On the spectrum of bounded immersions

In this article, we investigate some of the relations between the spectrum of a non-compact, extrinsically bounded submanifold ϕ: Mm → Nn and the Hausdorff dimension of its limit set lim ϕ. In particular, we prove that if ϕ:M2 → R3 is a (complete) minimal surface immersed into an open, bounded, strictly convex subset Ω with C3 -boundary, then M has discrete spectrum, provided that HΨ(lim ϕ ∩ Ω) = 0, where HΨ is the Hausdorff measure of order Ψ(t) = t2 | log t|. Our main theorem, Thm. 2.4, applies to a number of examples recently constructed, by many authors, in the light of Nadirashvili’s discovery of complete bounded minimal disks in R3 , as well as to solutions of Plateau’s problems for non-rectifiable Jordan curves, giving a fairly complete answer to a question posed by S.T. Yau in his Millenium Lectures.
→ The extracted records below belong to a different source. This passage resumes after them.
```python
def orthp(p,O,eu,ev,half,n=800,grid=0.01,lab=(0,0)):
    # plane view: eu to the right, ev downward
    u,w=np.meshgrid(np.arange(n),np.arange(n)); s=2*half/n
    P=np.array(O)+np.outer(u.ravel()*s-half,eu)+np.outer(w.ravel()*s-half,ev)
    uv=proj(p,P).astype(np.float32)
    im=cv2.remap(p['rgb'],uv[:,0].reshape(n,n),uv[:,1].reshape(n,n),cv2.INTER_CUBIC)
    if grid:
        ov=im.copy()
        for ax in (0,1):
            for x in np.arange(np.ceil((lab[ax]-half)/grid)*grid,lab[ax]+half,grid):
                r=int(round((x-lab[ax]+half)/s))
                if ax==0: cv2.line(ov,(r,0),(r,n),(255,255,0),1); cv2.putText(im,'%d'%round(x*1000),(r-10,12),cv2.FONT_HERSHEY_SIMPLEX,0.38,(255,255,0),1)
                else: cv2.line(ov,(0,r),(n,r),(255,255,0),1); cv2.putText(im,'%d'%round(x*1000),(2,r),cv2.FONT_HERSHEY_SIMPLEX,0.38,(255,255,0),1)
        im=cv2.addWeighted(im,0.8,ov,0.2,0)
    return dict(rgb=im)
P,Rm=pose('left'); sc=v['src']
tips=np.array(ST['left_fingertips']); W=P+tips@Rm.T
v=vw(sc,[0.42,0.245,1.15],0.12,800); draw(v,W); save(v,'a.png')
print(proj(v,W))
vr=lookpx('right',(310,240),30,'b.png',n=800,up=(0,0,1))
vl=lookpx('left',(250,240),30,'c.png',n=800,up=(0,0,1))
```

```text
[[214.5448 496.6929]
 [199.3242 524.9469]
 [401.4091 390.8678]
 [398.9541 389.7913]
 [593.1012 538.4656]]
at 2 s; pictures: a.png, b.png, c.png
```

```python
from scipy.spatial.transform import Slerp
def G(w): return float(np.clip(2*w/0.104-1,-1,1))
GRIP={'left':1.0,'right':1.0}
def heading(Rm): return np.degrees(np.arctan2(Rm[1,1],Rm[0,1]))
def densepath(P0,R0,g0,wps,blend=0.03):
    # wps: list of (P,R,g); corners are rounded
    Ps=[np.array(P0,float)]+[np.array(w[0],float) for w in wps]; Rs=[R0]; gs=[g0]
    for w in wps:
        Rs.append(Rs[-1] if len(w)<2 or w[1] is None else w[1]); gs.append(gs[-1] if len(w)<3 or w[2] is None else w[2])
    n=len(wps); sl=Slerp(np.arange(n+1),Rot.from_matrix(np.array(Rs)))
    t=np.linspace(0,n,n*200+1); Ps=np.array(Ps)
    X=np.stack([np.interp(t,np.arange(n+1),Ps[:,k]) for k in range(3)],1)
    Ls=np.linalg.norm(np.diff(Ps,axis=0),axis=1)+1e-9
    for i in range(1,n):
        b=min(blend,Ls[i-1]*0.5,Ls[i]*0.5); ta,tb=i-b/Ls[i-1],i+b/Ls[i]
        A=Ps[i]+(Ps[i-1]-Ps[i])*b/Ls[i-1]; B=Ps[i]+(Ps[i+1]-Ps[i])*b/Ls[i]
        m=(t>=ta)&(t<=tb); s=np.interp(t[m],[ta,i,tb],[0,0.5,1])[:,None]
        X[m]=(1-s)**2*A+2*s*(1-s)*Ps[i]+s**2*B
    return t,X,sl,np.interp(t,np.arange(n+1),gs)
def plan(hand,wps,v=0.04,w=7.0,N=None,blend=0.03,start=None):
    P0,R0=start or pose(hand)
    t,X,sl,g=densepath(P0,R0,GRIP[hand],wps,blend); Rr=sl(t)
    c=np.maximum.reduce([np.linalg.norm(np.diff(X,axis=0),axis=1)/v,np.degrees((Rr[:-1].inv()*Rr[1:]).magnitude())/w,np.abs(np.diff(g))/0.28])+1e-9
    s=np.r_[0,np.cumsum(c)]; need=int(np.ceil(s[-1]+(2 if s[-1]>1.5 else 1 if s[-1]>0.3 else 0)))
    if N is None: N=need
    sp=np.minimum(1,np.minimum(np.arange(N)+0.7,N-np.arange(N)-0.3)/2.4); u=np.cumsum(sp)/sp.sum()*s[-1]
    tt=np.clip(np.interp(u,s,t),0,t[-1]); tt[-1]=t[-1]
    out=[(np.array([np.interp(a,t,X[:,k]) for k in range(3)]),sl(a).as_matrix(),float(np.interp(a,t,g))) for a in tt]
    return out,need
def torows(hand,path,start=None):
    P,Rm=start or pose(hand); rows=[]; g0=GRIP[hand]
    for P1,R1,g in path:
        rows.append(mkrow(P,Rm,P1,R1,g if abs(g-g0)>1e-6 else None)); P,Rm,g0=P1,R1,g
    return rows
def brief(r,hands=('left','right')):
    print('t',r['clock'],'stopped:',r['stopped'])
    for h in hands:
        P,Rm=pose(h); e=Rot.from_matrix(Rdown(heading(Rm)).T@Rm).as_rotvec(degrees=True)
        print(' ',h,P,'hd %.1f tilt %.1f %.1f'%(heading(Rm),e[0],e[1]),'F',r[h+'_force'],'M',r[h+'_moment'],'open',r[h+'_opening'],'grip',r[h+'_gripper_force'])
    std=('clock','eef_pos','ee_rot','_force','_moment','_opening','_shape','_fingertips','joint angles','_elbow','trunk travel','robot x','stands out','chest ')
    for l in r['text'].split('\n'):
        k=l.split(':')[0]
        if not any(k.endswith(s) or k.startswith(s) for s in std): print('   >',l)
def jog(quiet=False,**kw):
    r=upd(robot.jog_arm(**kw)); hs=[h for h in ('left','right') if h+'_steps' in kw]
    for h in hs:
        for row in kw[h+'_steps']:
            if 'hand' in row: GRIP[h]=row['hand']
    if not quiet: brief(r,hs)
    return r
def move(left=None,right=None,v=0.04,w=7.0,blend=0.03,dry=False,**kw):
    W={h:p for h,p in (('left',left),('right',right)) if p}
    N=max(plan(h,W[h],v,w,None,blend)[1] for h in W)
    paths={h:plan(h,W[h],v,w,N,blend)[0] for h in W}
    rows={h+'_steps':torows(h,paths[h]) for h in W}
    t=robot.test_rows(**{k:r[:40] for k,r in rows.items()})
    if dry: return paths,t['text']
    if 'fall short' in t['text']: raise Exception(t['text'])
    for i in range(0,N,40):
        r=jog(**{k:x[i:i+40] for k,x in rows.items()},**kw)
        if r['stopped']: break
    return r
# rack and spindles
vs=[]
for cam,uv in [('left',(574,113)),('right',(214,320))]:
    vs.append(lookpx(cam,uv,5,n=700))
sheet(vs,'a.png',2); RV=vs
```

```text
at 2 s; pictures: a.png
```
On the other hand, we present a simple criterion, called the ball property, whose fulfilment guarantees the existence of elements in the essential spectrum. As an application, we show that some of the examples of Jorge-Xavier and Rosenberg-Toubiana of complete minimal surfaces between two planes have essential spectrum σess(−Δ) = [0, ∞).